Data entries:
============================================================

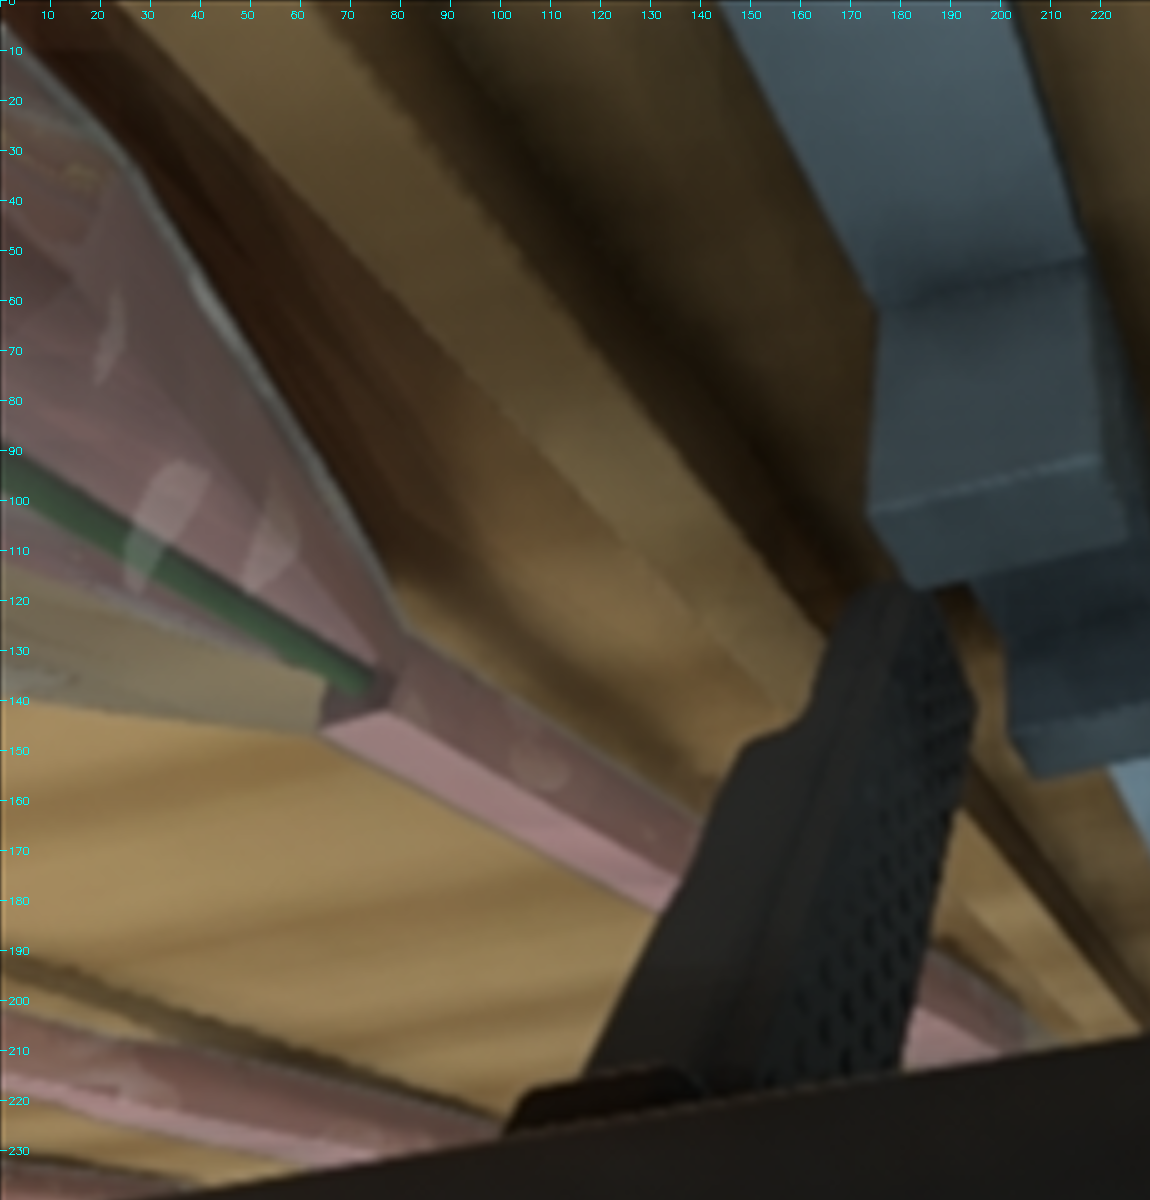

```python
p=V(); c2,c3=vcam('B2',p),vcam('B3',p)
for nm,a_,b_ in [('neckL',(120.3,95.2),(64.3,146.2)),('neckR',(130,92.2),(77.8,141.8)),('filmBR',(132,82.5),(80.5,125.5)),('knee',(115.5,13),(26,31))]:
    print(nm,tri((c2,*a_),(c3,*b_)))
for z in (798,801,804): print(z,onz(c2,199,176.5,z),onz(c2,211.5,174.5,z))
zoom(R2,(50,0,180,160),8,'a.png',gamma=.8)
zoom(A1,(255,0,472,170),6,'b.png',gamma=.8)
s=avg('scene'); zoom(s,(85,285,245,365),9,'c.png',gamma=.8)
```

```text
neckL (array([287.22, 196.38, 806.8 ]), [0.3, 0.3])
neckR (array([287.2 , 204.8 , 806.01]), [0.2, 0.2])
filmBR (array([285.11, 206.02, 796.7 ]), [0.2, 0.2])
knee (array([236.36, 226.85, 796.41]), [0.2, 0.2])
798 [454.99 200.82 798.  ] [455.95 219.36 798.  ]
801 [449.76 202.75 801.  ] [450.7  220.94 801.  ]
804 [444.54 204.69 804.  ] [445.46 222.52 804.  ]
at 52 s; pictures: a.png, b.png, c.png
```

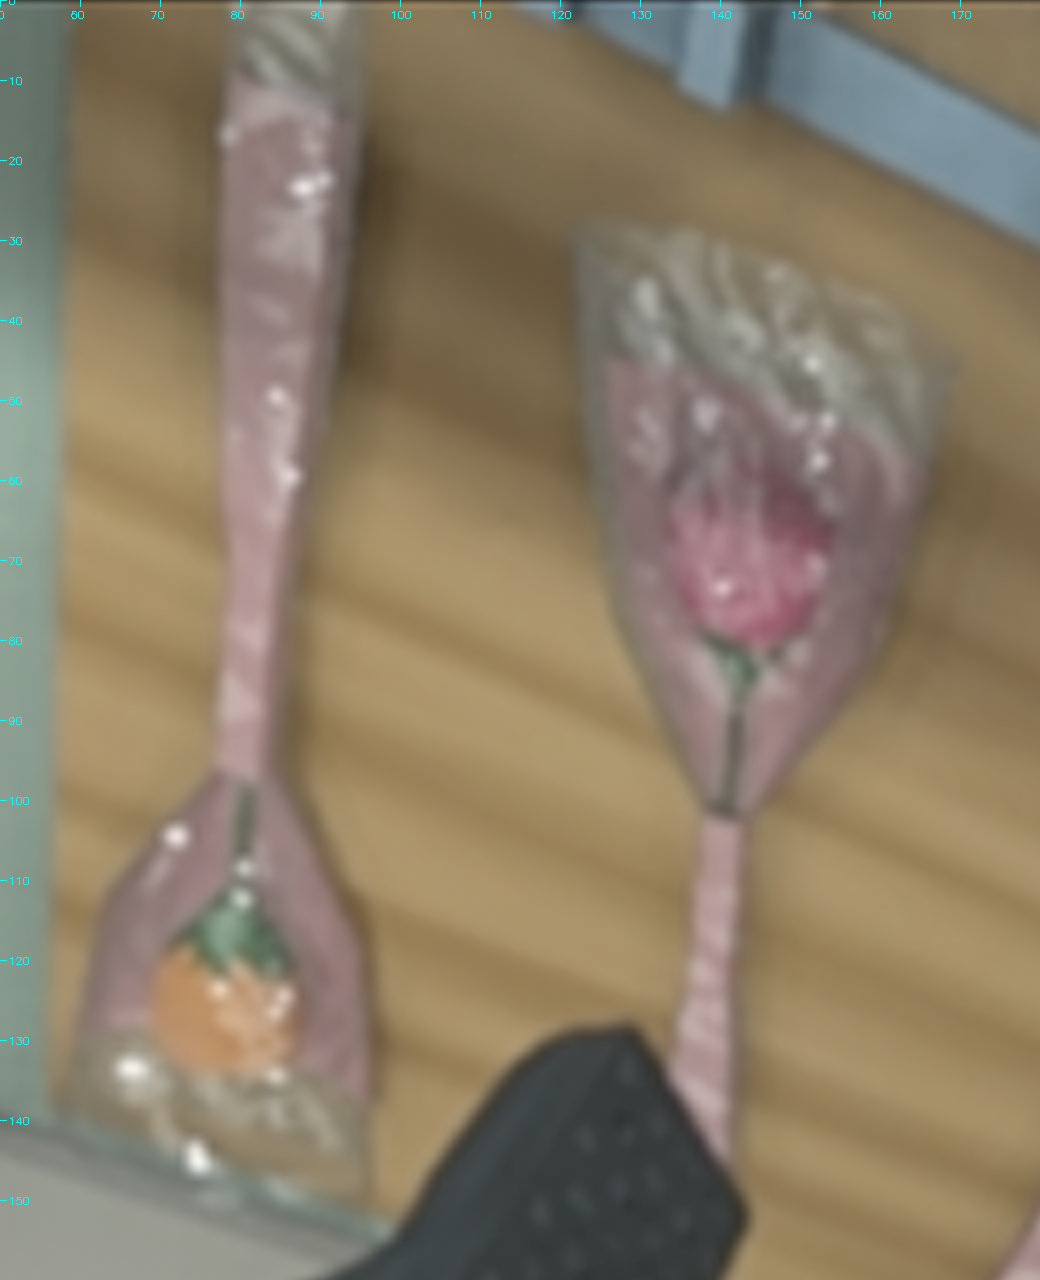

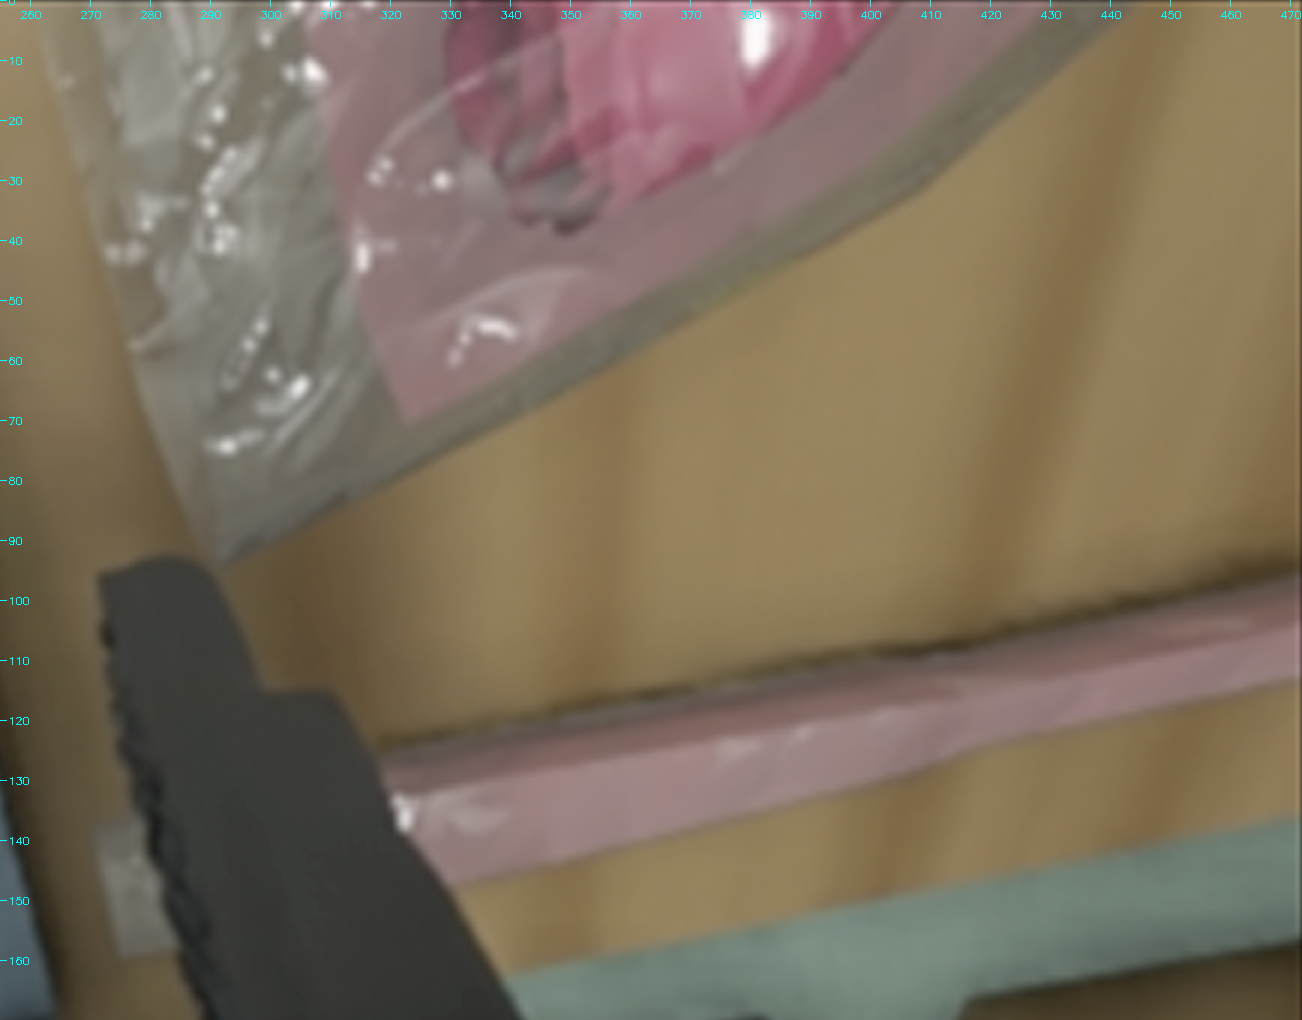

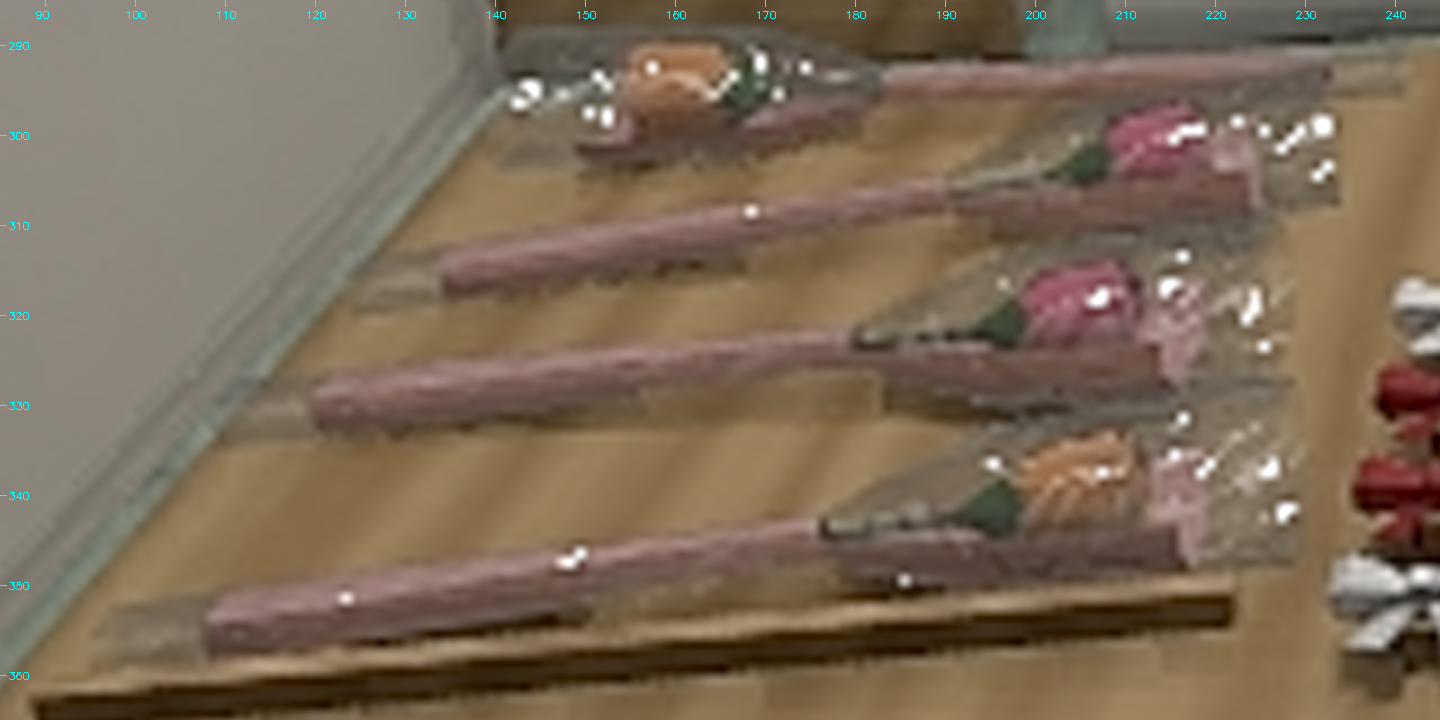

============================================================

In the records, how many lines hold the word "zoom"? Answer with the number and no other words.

3